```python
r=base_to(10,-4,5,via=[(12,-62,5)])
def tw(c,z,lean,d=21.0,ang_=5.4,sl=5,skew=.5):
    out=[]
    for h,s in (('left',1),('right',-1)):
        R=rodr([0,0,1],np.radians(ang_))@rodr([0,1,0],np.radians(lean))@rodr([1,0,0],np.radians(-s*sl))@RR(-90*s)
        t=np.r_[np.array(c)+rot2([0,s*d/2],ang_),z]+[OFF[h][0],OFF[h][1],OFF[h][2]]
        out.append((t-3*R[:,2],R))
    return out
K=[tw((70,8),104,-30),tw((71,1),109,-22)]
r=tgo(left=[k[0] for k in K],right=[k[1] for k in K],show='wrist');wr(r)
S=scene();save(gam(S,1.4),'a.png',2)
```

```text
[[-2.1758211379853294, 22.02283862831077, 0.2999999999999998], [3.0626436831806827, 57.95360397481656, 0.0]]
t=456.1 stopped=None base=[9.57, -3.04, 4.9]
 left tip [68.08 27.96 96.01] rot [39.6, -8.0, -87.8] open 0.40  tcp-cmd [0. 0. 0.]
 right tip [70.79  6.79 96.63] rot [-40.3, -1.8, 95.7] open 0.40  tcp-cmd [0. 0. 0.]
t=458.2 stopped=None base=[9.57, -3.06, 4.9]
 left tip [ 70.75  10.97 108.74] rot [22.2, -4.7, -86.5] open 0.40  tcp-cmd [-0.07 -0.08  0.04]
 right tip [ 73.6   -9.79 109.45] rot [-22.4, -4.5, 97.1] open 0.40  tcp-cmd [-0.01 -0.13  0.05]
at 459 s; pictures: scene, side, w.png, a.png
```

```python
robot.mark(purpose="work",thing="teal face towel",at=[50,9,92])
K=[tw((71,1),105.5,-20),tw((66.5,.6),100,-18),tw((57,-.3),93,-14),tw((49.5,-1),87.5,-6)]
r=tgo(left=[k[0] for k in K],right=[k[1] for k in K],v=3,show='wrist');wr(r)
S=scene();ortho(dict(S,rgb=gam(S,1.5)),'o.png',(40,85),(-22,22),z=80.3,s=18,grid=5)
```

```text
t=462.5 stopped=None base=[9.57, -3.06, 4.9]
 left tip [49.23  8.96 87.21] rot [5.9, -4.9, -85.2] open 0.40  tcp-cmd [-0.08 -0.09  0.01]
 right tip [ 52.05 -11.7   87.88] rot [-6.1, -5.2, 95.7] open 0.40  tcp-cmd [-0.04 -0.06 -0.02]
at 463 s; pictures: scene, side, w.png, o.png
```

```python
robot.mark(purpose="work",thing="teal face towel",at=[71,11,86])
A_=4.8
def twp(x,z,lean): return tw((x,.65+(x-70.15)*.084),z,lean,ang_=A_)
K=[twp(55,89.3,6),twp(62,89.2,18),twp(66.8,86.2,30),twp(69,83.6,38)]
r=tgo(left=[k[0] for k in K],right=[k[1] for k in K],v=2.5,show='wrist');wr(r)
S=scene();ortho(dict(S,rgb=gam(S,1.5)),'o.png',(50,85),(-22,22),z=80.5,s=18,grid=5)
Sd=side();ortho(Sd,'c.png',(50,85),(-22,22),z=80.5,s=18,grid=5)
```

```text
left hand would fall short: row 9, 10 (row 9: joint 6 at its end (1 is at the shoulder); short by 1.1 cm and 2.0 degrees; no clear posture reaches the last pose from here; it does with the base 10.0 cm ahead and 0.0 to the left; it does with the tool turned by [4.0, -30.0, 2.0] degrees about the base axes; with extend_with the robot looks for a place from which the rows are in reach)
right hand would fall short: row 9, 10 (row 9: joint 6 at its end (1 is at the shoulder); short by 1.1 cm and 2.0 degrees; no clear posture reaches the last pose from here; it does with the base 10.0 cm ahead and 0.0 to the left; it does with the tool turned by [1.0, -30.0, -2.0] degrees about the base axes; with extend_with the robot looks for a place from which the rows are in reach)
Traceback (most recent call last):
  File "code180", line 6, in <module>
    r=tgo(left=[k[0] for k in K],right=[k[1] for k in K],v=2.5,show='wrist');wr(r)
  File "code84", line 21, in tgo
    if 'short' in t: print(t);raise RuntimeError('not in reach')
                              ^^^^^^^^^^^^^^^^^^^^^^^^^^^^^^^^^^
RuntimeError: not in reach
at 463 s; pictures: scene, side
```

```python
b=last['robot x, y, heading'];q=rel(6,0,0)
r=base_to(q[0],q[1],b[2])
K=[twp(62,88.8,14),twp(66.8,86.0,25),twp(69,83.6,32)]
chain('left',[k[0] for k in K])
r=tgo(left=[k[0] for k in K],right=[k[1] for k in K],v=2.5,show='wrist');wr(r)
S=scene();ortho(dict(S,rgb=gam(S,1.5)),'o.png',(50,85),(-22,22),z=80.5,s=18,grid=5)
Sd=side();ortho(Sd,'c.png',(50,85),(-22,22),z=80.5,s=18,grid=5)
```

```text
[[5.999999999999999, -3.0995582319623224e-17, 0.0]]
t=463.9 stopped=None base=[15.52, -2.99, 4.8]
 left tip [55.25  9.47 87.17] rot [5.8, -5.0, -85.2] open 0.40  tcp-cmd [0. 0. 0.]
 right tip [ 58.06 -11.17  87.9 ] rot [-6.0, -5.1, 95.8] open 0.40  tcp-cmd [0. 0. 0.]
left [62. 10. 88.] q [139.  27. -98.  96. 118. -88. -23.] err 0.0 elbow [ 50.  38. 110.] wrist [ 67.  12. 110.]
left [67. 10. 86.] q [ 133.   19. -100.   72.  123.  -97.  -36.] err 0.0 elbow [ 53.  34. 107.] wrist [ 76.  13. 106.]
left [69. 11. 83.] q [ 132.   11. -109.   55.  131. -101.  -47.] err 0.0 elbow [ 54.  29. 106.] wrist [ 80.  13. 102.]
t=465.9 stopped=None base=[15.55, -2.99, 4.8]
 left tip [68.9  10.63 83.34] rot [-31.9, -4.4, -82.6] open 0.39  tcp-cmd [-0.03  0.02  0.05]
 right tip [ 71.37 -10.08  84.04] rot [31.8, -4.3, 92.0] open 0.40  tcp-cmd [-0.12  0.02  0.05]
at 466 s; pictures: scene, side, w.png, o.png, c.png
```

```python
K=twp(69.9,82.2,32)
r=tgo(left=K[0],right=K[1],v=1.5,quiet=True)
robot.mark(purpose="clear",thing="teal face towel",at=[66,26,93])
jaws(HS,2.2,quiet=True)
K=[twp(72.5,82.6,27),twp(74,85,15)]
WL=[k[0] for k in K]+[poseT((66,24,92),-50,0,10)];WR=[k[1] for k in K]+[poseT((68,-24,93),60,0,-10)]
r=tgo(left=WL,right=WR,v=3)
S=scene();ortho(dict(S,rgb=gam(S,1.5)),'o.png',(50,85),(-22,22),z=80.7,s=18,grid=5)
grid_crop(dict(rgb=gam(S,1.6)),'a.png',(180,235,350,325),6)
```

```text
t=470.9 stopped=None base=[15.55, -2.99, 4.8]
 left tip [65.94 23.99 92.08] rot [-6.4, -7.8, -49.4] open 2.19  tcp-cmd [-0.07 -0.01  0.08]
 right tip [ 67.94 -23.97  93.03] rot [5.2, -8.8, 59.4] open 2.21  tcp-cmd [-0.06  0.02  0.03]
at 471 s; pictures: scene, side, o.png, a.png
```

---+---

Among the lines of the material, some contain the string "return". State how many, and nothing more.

2